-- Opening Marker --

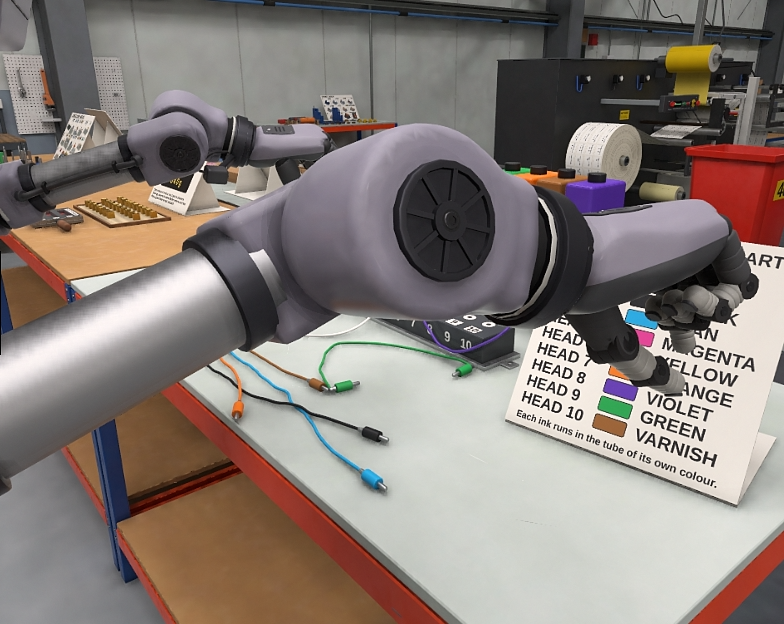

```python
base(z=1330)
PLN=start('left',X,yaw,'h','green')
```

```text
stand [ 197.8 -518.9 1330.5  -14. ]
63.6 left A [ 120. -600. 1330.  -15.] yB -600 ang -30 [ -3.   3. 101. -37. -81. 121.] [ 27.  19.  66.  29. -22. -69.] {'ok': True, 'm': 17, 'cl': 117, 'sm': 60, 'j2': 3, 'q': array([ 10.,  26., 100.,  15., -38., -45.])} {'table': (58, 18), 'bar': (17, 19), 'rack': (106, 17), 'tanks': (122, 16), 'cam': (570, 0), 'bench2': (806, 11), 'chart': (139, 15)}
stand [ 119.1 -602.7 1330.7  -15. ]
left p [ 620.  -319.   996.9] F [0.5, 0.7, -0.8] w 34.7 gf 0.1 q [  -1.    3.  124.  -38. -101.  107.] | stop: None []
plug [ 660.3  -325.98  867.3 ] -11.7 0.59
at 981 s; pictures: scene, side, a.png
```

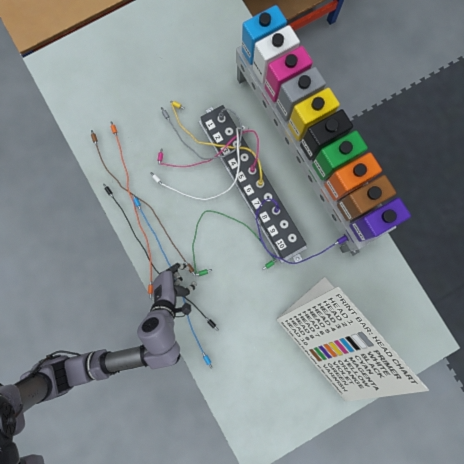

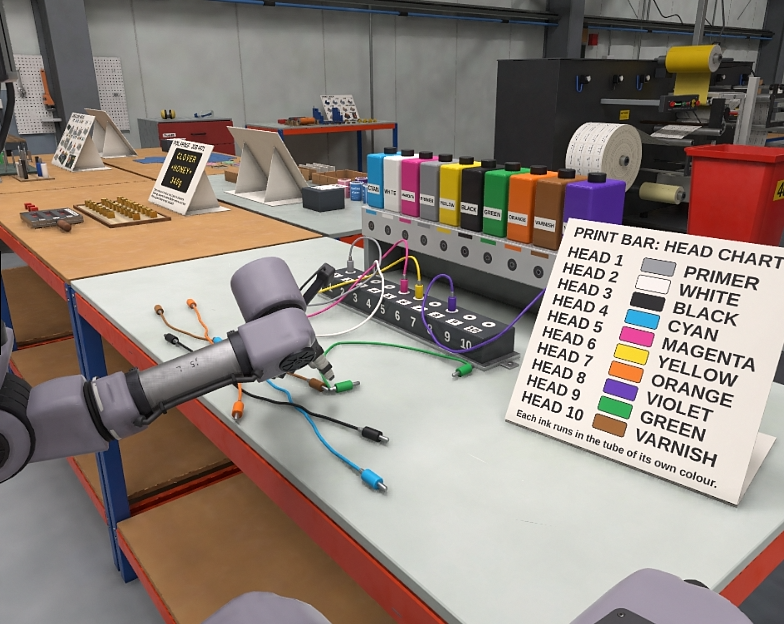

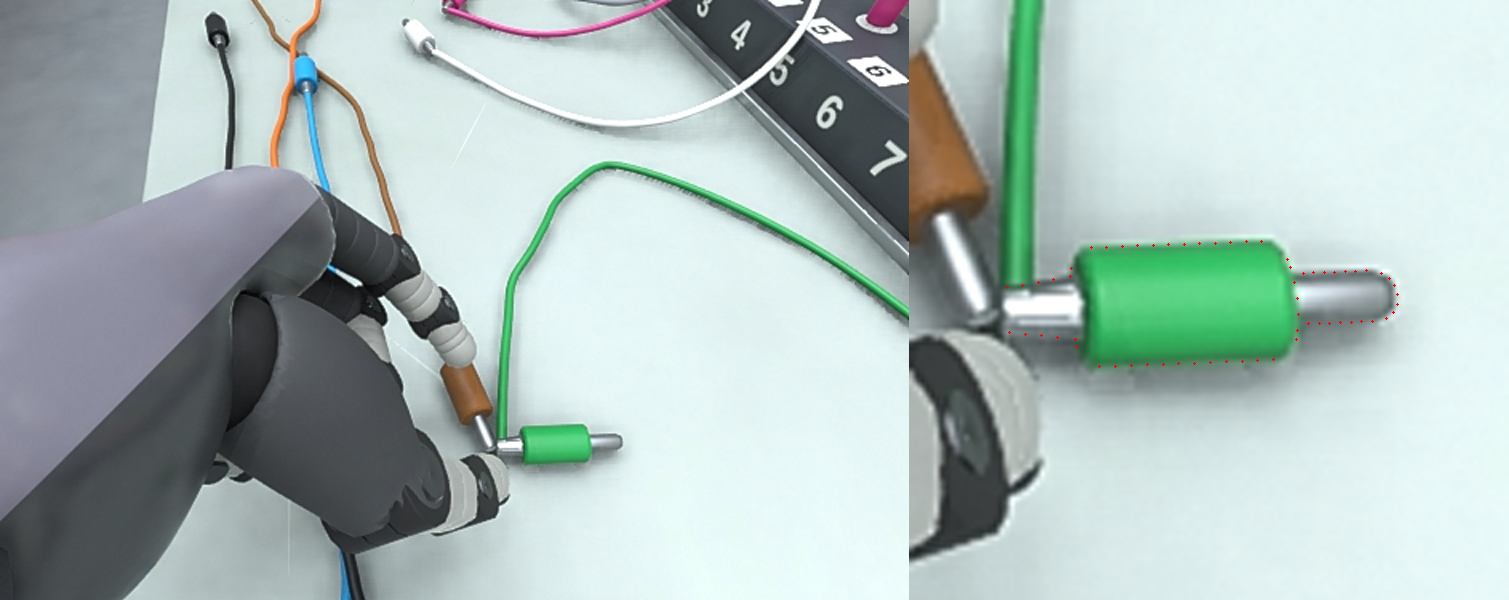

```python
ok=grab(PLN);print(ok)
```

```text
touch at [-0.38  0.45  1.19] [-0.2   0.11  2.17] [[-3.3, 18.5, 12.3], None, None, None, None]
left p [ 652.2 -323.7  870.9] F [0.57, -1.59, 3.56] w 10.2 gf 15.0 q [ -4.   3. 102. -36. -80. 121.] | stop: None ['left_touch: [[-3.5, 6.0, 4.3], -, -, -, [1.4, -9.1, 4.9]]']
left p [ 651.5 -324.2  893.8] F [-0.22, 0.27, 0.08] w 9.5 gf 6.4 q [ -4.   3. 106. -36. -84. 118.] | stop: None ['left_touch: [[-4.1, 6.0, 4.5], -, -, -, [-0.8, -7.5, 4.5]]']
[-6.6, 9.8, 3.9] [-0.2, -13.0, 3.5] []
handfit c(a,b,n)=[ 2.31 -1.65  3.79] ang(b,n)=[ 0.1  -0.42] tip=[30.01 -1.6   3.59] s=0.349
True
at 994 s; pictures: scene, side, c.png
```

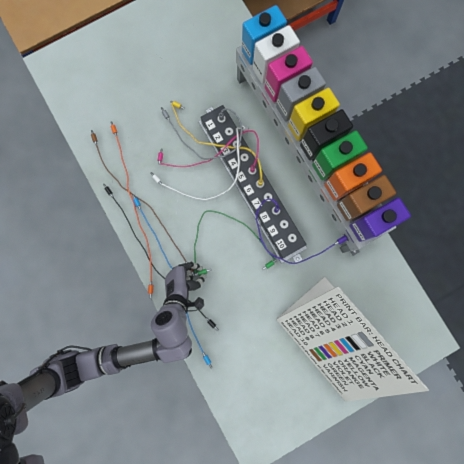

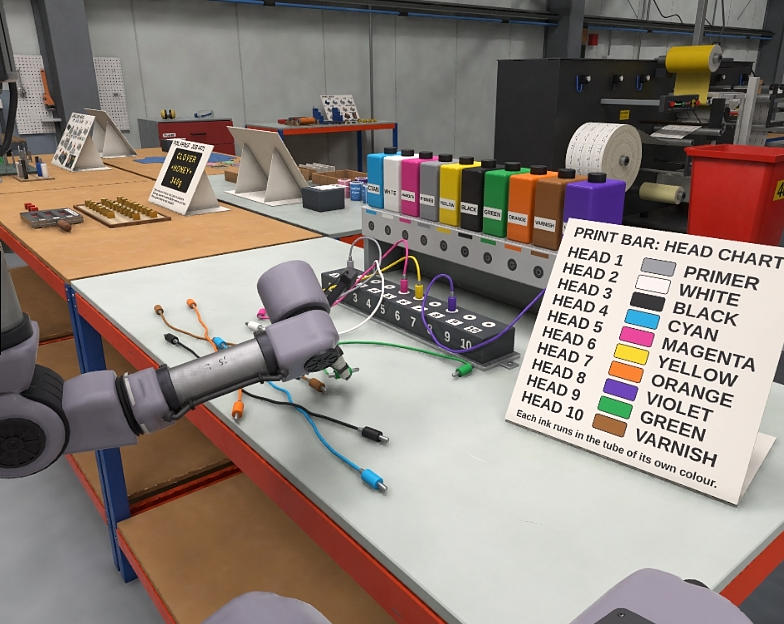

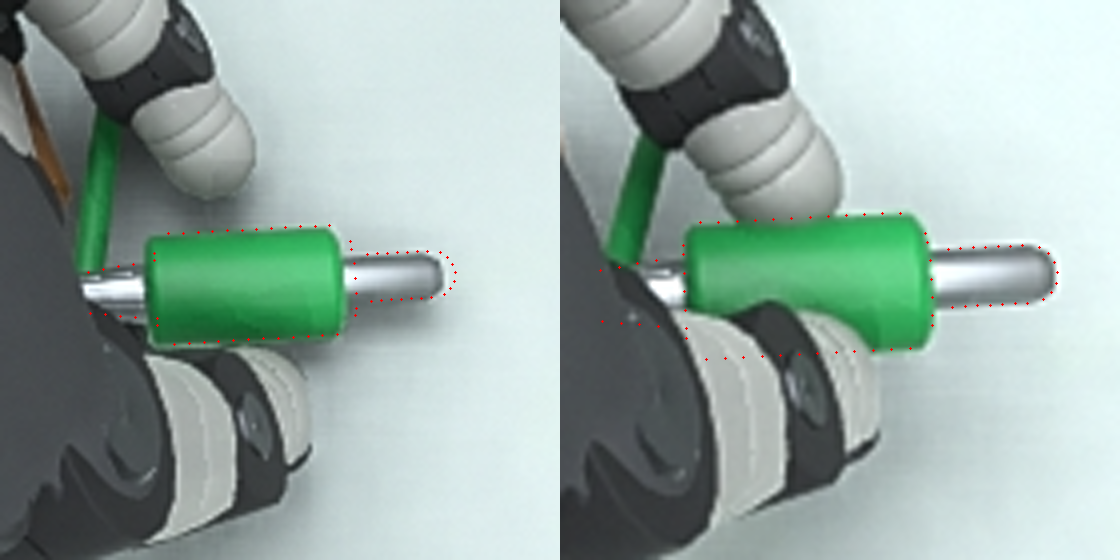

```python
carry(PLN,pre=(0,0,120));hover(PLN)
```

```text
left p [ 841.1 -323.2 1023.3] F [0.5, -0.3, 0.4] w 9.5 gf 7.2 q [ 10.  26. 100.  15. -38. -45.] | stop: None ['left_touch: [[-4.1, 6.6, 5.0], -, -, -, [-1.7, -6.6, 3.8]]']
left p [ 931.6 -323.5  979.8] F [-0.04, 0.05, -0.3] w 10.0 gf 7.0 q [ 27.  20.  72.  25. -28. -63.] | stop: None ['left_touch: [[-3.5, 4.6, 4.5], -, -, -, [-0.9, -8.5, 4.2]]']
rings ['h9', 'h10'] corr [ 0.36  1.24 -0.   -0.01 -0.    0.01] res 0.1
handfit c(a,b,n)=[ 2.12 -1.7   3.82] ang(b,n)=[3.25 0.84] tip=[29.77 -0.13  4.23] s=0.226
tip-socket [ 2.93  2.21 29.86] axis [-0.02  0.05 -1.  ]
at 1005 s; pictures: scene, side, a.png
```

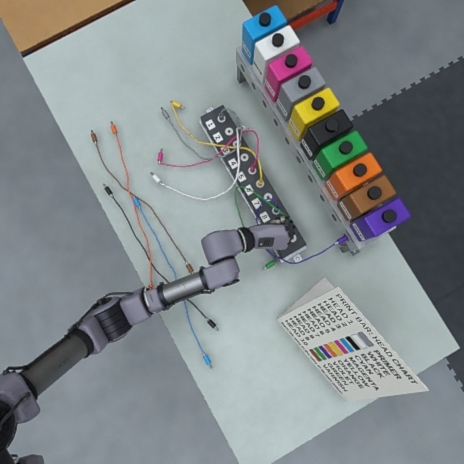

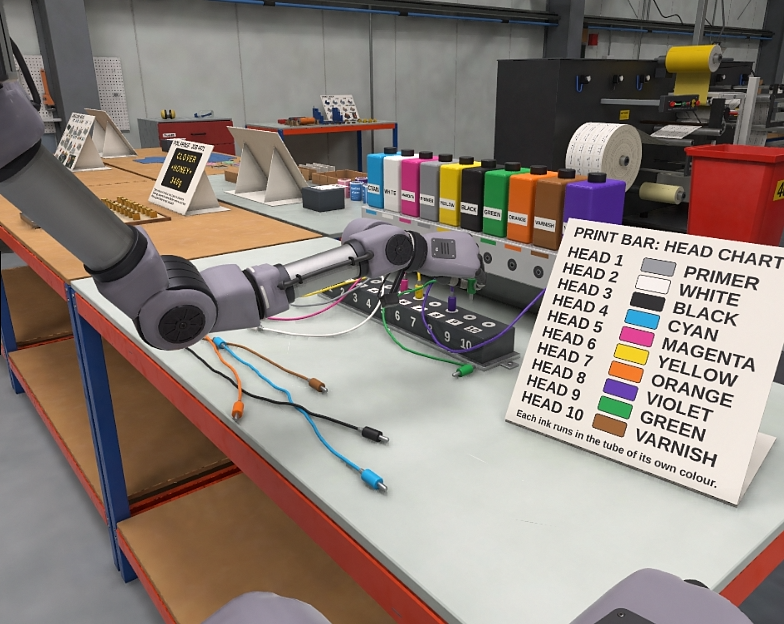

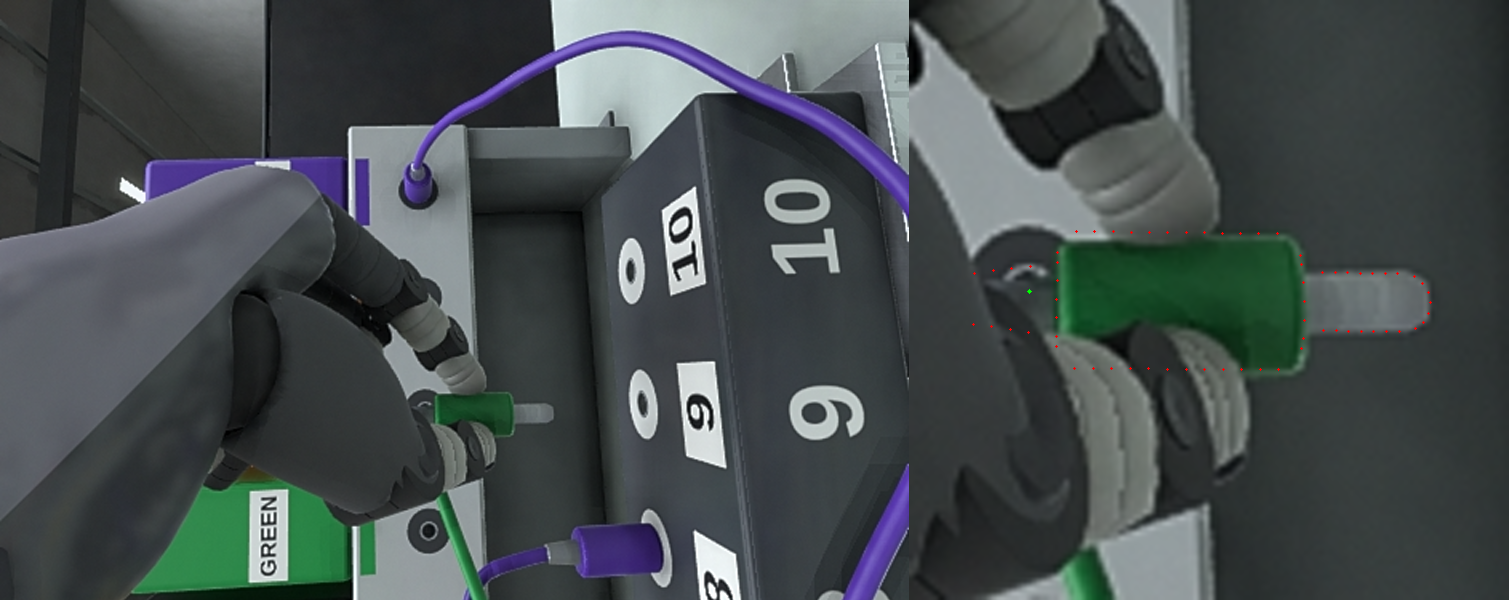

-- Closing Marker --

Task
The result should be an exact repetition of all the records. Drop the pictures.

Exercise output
```python
base(z=1330)
PLN=start('left',X,yaw,'h','green')
```

```text
stand [ 197.8 -518.9 1330.5  -14. ]
63.6 left A [ 120. -600. 1330.  -15.] yB -600 ang -30 [ -3.   3. 101. -37. -81. 121.] [ 27.  19.  66.  29. -22. -69.] {'ok': True, 'm': 17, 'cl': 117, 'sm': 60, 'j2': 3, 'q': array([ 10.,  26., 100.,  15., -38., -45.])} {'table': (58, 18), 'bar': (17, 19), 'rack': (106, 17), 'tanks': (122, 16), 'cam': (570, 0), 'bench2': (806, 11), 'chart': (139, 15)}
stand [ 119.1 -602.7 1330.7  -15. ]
left p [ 620.  -319.   996.9] F [0.5, 0.7, -0.8] w 34.7 gf 0.1 q [  -1.    3.  124.  -38. -101.  107.] | stop: None []
plug [ 660.3  -325.98  867.3 ] -11.7 0.59
at 981 s; pictures: scene, side, a.png
```




```python
ok=grab(PLN);print(ok)
```

```text
touch at [-0.38  0.45  1.19] [-0.2   0.11  2.17] [[-3.3, 18.5, 12.3], None, None, None, None]
left p [ 652.2 -323.7  870.9] F [0.57, -1.59, 3.56] w 10.2 gf 15.0 q [ -4.   3. 102. -36. -80. 121.] | stop: None ['left_touch: [[-3.5, 6.0, 4.3], -, -, -, [1.4, -9.1, 4.9]]']
left p [ 651.5 -324.2  893.8] F [-0.22, 0.27, 0.08] w 9.5 gf 6.4 q [ -4.   3. 106. -36. -84. 118.] | stop: None ['left_touch: [[-4.1, 6.0, 4.5], -, -, -, [-0.8, -7.5, 4.5]]']
[-6.6, 9.8, 3.9] [-0.2, -13.0, 3.5] []
handfit c(a,b,n)=[ 2.31 -1.65  3.79] ang(b,n)=[ 0.1  -0.42] tip=[30.01 -1.6   3.59] s=0.349
True
at 994 s; pictures: scene, side, c.png
```




```python
carry(PLN,pre=(0,0,120));hover(PLN)
```

```text
left p [ 841.1 -323.2 1023.3] F [0.5, -0.3, 0.4] w 9.5 gf 7.2 q [ 10.  26. 100.  15. -38. -45.] | stop: None ['left_touch: [[-4.1, 6.6, 5.0], -, -, -, [-1.7, -6.6, 3.8]]']
left p [ 931.6 -323.5  979.8] F [-0.04, 0.05, -0.3] w 10.0 gf 7.0 q [ 27.  20.  72.  25. -28. -63.] | stop: None ['left_touch: [[-3.5, 4.6, 4.5], -, -, -, [-0.9, -8.5, 4.2]]']
rings ['h9', 'h10'] corr [ 0.36  1.24 -0.   -0.01 -0.    0.01] res 0.1
handfit c(a,b,n)=[ 2.12 -1.7   3.82] ang(b,n)=[3.25 0.84] tip=[29.77 -0.13  4.23] s=0.226
tip-socket [ 2.93  2.21 29.86] axis [-0.02  0.05 -1.  ]
at 1005 s; pictures: scene, side, a.png
```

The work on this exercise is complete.